These traditional baked beans have a nice blend of flavors and a thick pleasant sauce. They were a hit at our son's wedding.
- 2 pounds dried navy beans
- 4 quarts water
- 2 large onions, chopped
- 1/2 pound bacon or salt pork, cut into 1/2-inch pieces
- 1-1/2 cups ketchup
- 1/2 cup molasses
- 1/2 cup packed brown sugar
- 2 tablespoons prepared mustard
- 1 tablespoon salt
- Sort beans and rinse with cold water. Place beans in a Dutch oven or soup kettle; add water to cover by 2 in. Bring to a boil; boil for 2 minutes. Remove from the heat; cover and let stand for 1 to 4 hours or until beans are softened.

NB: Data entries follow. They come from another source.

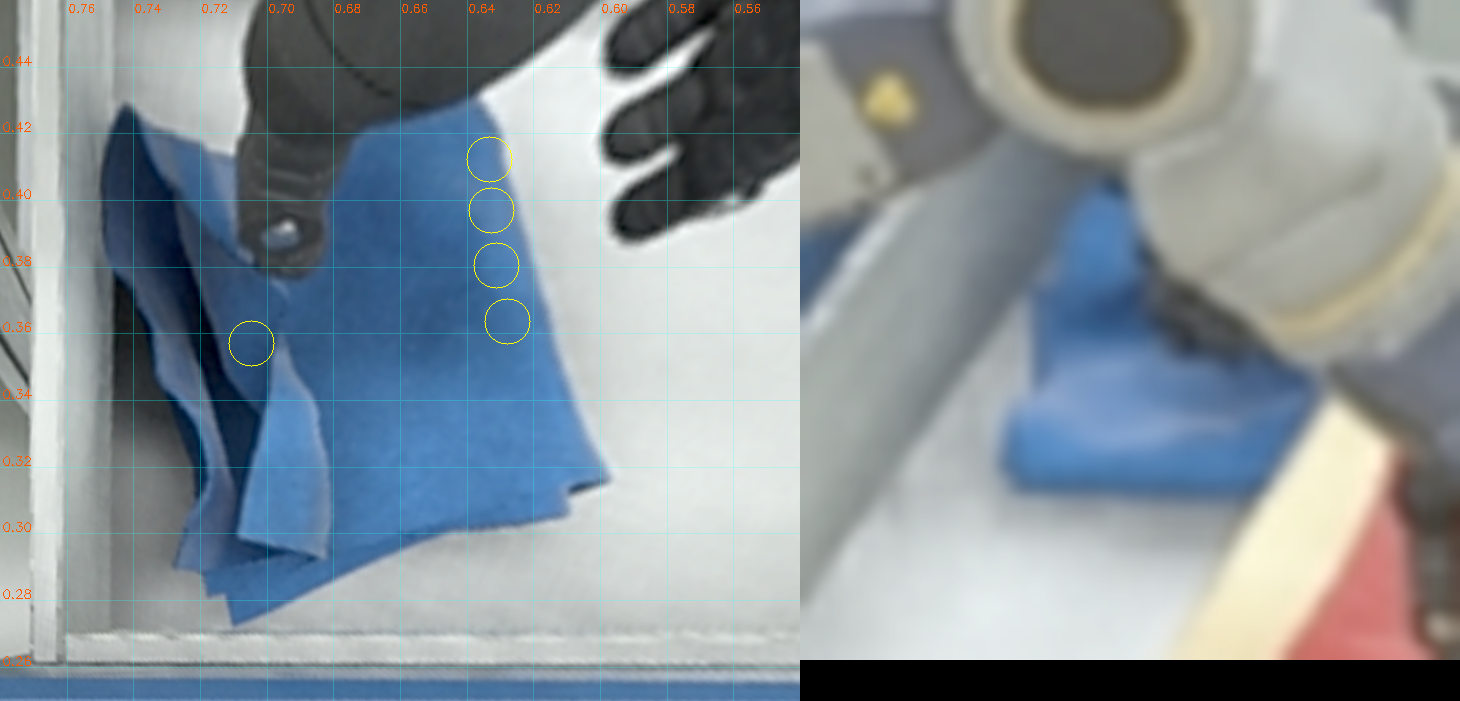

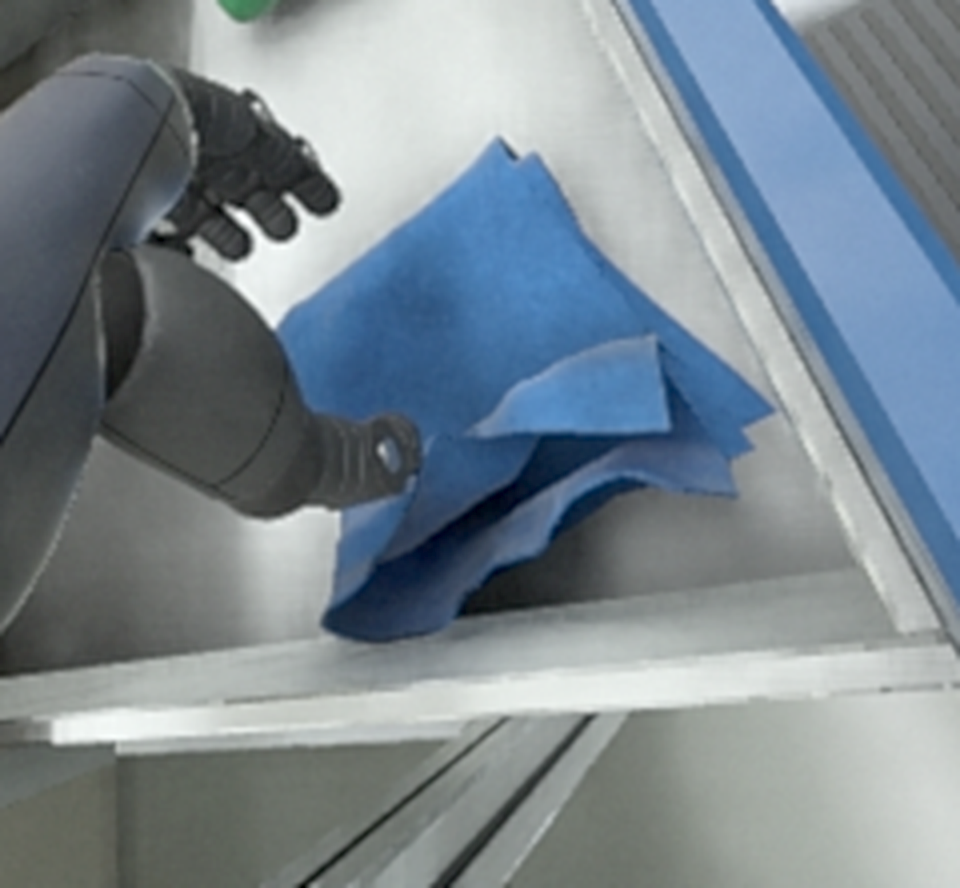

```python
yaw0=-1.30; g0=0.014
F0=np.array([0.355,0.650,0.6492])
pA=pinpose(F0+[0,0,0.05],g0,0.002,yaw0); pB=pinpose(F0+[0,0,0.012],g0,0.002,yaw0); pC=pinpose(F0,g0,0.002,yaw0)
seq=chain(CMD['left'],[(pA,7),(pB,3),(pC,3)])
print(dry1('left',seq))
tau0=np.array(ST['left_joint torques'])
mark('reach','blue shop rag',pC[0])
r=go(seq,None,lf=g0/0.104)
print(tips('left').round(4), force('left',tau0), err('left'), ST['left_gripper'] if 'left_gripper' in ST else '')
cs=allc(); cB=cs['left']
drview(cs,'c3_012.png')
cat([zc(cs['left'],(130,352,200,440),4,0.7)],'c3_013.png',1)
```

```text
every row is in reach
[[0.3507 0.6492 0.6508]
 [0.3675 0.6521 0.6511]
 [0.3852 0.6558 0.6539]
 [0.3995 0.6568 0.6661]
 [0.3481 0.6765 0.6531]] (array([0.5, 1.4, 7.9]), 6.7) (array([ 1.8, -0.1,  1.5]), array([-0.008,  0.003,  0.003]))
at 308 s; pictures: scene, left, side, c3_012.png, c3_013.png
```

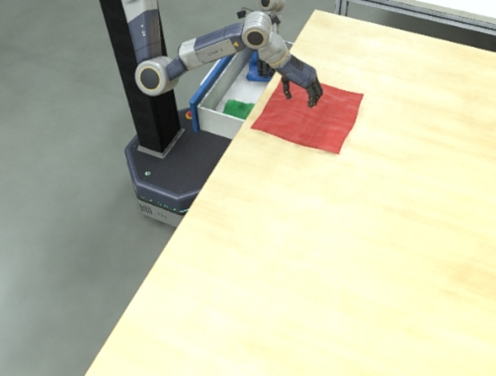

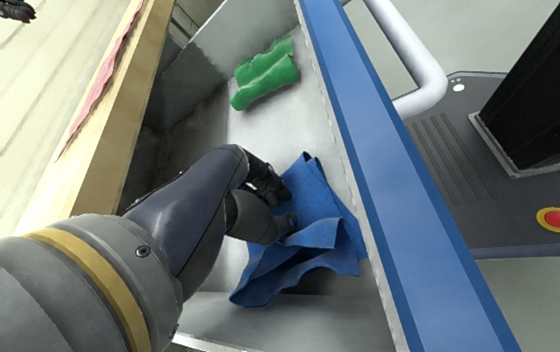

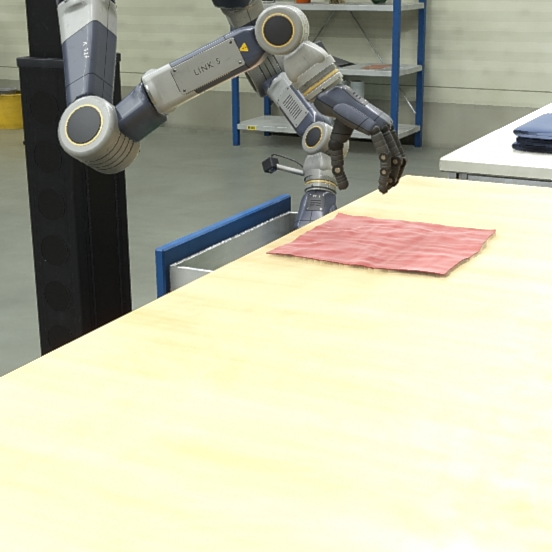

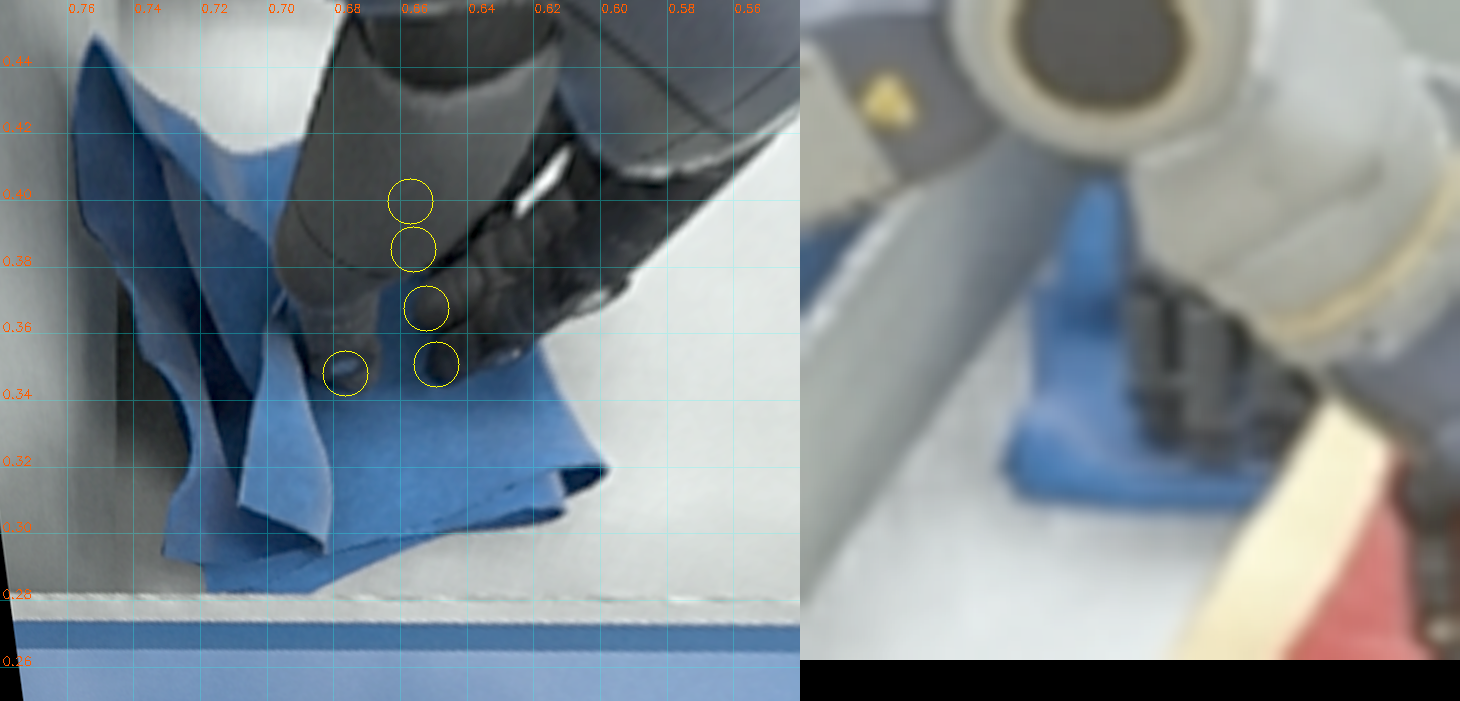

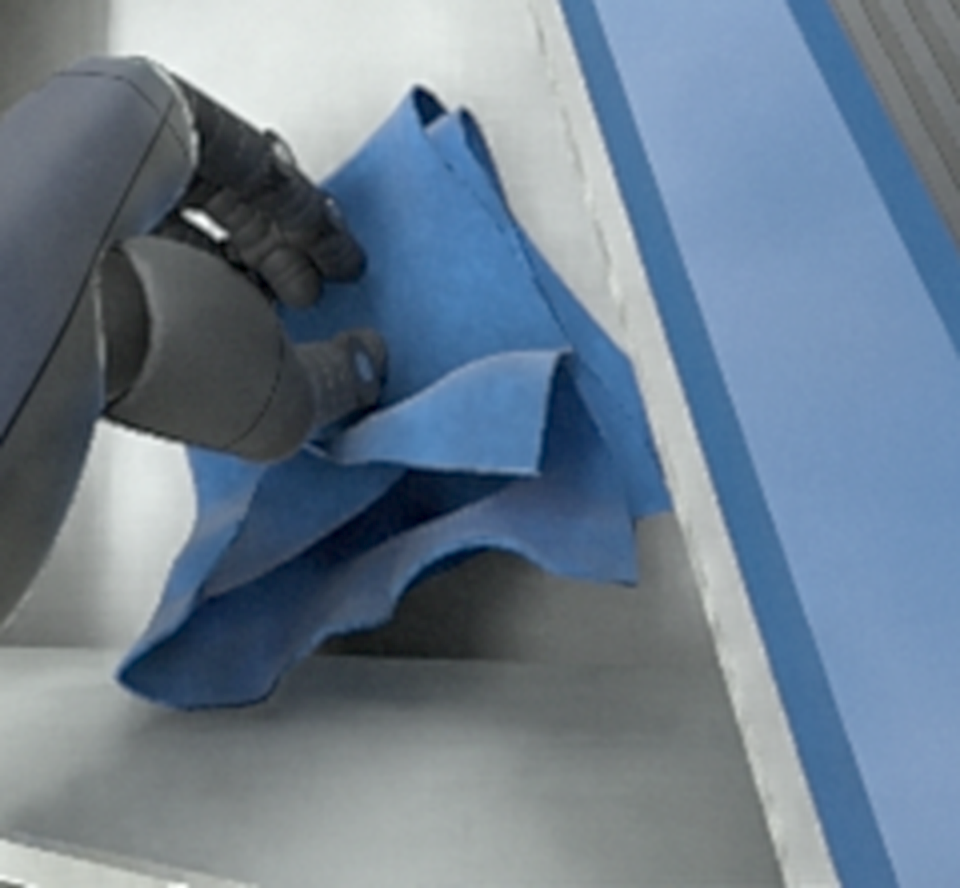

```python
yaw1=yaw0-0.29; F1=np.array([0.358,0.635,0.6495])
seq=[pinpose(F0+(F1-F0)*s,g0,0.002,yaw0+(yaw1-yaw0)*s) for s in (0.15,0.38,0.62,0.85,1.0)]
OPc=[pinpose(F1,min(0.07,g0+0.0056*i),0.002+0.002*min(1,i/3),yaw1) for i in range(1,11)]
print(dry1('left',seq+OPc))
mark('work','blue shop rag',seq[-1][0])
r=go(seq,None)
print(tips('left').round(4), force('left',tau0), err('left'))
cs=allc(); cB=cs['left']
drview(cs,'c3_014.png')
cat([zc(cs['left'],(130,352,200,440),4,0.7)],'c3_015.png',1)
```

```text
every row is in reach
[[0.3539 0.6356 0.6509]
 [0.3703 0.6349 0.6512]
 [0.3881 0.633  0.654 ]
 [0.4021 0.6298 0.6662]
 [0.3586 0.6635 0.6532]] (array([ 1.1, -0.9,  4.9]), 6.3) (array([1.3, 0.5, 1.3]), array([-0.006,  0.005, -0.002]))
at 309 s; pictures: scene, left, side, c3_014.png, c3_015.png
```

- Drain and rinse beans, discarding liquid. Return to Dutch oven; add 4 qts. water. Bring to a boil. Reduce heat; cover and simmer for 1 hour or until the beans are almost tender. Drain and reserve liquid. Combine beans with the remaining ingredients.
- Transfer to two ungreased 2-1/2-qt. baking dishes or bean pots. Add 1-1/2 cups reserved cooking liquid to each casserole; stir to combine.
- Cover and bake at 325° for 3 to 3-1/2 hours or until beans are as thick as desired, stirring occasionally. Add more of the reserved cooking liquid if needed. Yield: 16-18 servings.